DISEASES OF THE VEINS.
BY ANDREW H. SMITH, M.D.
The principal affections to which the veins are liable are the following: Inflammation (phlebitis), acute and chronic; Dilatation; Narrowing or obliteration; Degeneration; Concretions.
Inflammation.
Idiopathic phlebitis occurs for the most part under one of three conditions: First, as a simple primary inflammation of the tissues composing the walls of the vessel; second, as a participation in an inflamed or diseased condition of surrounding structures; third, as the result of the absorption of poisonous material into the blood.

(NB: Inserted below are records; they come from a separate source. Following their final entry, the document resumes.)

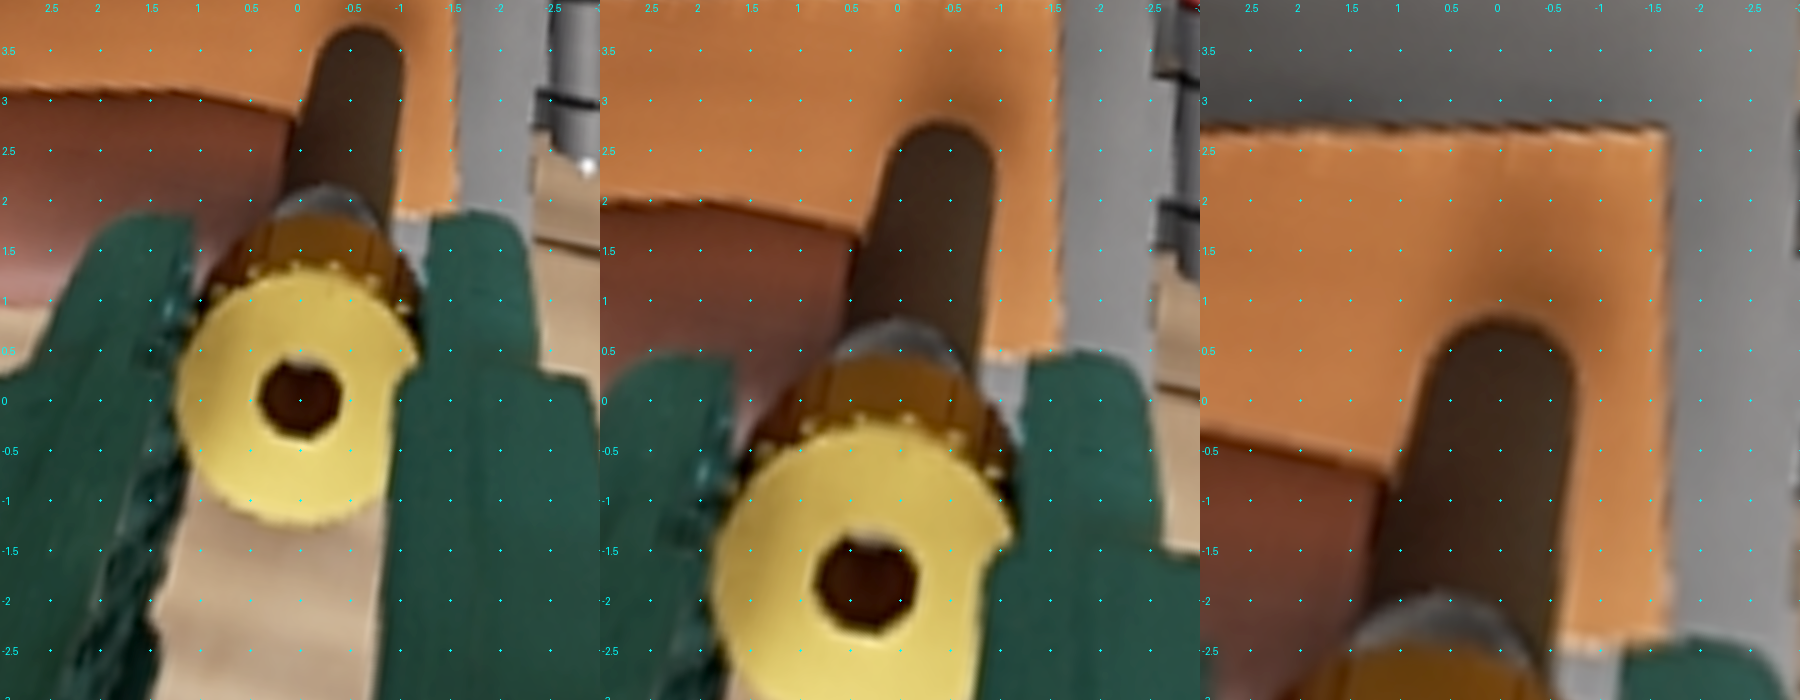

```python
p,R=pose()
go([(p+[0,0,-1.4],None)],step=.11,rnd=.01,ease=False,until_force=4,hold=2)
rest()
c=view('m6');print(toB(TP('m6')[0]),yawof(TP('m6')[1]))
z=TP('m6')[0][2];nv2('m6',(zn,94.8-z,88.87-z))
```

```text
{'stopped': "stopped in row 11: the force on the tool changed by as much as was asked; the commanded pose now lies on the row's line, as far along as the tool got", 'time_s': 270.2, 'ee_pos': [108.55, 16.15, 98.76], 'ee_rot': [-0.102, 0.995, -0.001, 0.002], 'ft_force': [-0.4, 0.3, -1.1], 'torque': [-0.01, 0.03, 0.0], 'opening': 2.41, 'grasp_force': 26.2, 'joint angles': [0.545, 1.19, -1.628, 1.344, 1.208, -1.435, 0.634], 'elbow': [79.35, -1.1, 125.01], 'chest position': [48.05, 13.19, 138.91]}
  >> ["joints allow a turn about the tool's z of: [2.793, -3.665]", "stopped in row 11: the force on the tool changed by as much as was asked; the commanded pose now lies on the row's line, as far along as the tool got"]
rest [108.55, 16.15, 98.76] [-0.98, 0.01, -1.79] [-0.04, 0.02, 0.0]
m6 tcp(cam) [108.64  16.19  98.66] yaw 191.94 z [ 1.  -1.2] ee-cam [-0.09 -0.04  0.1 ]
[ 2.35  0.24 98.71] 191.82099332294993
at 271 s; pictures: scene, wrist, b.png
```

Like any other structure of the body, the veins are liable to inflammation as a purely local affection. It is nevertheless true that, in the acute form, this inflammation is most likely to occur in connection with certain conditions of the system which seem to act as predisposing causes, although the connection between them and the local phlebitis is not apparent. Thus it occurs (perhaps associated with more or less of lymphangitis) in the puerperal state, in phthisis, in heart disease, and in other conditions of general depression. I have met with it, for example, during recovery from pneumonia after typhoid fever and after suffocative laryngitis. Under these circumstances it constitutes the chief element in the affection known as phlegmasia dolens. Now, none of the above conditions implies, so far as is known, any source of irritation to the venous structures, much less to a limited portion of the venous system; and the only explanation of their association with phlebitis seems to be in the assumption that these conditions favor coagulation of the blood, and that, in these cases, the formation of a clot precedes the local inflammatory process. The location of this clot is probably determined by anatomical conditions.

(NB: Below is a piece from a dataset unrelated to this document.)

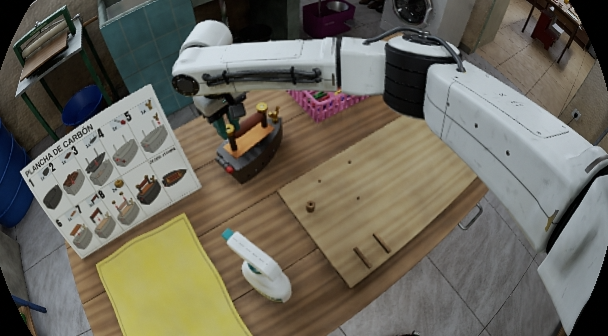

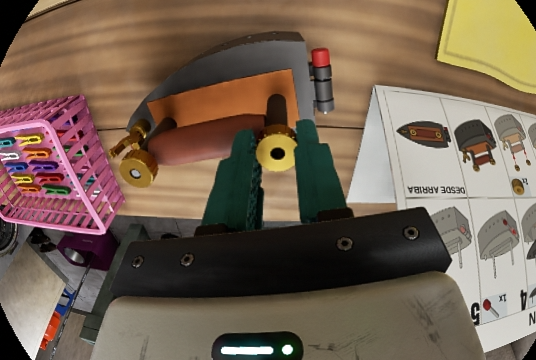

In other cases, however, the process evidently begins in the wall of the vessel, and the formation of the thrombus is secondary. Any change which interferes with the smoothness of the inner coat, whether by loss of endothelium or by producing inequalities of the surface, will very certainly determine the deposition of fibrin and the formation of a coagulum. The glossy smoothness of the intima seems to require the most perfect nutrition of the subjacent tissues for its maintenance, and its loss produces an immediate slowing and ultimate stoppage of the blood-current. This is admirably shown by the experiments of Nicasse,1 which demonstrate that simply denuding a portion of a vein, and thus cutting off its vascular and nervous supply, induces almost immediately the formation of a thrombus coextensive with the denuded portion.
1 Des Plaies et de la Ligature des Veinse, Thèse, Paris, 1872.